Туманы Серенгети (ЛП)
— Извините, но без вашего брата я сама в затруднительном положении. Я пришла в поисках его, потому что у моей сестры были имена троих детей, которым необходимо было добраться из одного места в другое. Я не могу помочь им или вам в одиночку, — я чувствовала себя как дерьмо. Мне не нравились стыд и чувство вины, которые ползли по моей коже каждый раз, когда Схоластика смотрела на меня. Она сидела на полу, возле ног Анны, дёргая за края юбки, чтобы прикрыть пальцы ног.
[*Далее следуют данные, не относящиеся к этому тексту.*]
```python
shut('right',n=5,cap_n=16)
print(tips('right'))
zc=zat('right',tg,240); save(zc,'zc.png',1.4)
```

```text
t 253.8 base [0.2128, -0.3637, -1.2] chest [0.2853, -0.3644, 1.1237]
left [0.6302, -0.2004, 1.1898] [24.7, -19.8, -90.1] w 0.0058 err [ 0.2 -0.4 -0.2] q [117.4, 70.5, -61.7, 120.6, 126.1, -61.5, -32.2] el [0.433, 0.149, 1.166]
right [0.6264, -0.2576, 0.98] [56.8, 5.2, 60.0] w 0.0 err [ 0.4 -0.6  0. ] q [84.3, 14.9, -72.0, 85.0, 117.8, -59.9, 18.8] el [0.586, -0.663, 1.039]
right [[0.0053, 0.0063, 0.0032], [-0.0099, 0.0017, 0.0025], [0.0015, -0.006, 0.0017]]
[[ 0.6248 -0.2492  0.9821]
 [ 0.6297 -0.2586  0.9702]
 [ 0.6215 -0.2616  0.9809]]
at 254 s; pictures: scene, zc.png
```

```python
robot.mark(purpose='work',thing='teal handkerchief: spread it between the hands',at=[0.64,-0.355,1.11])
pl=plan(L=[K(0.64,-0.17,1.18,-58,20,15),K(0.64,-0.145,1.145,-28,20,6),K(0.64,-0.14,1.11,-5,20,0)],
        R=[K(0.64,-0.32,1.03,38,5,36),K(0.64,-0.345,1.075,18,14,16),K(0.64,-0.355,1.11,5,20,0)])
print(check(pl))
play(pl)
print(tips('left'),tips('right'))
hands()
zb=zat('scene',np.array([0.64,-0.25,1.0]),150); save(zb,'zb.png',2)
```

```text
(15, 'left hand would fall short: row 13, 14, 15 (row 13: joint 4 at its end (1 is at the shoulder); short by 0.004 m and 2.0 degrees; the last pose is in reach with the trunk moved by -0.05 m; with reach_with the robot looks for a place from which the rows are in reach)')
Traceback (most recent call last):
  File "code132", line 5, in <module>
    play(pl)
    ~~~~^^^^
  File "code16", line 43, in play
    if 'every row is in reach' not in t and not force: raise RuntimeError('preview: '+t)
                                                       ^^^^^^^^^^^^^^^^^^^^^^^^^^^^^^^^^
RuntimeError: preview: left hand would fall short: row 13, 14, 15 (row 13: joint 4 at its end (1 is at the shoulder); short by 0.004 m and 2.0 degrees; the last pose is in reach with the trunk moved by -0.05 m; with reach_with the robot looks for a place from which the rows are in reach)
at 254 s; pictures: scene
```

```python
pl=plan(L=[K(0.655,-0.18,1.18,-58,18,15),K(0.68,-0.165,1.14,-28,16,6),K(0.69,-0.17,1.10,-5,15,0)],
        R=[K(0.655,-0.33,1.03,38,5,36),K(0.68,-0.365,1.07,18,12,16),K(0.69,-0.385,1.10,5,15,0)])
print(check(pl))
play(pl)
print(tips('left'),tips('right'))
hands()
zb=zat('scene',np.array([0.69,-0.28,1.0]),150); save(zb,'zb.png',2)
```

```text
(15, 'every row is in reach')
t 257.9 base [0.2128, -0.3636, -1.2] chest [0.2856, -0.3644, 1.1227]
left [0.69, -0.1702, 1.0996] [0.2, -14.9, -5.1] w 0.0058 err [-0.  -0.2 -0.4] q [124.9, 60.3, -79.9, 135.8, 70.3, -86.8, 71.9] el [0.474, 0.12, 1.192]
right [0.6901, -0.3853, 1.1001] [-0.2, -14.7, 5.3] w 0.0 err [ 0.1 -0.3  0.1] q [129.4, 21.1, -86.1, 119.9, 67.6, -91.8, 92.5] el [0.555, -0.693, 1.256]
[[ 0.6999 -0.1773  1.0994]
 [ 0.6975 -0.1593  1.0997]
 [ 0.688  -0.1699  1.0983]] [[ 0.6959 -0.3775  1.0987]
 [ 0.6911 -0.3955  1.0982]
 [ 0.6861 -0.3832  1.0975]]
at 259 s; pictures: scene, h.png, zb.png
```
Я предположила, что это привычка, чтобы ежедневно защищать себя от солнца.
— Как насчёт тебя? — спросила Анна Бахати. — Ты не можешь отвезти мисс Родел в Ванзу?
— Чтобы добраться до Ванзы, нам придётся пересечь землю Масаев, и я туда не поеду.
— Почему нет? — Анна оценивающе оглядела его высокую долговязую фигуру. — Разве ты не Масаи?
— Да, но мои люди отреклись от меня. У меня нет желания видеть их, — Бахати сжал челюсти, давая понять, что разговор окончен.
Анна рассеянно погладила волосы Схоластики. У неё был задумчивый взгляд, отчасти отчаянный, отчасти смиренный.
— Я знаю кое-кого, кто мог бы помочь, — сказал Бахати через некоторое время. — Он тоже мзунгу, но его семья жила в Танзании в течение трёх поколений. Его дедушка был британским солдатом, служившим здесь во время Второй Мировой Войны. Может быть, мисс Родел сможет убедить его доставить Схоластику и других детей в Ванзу.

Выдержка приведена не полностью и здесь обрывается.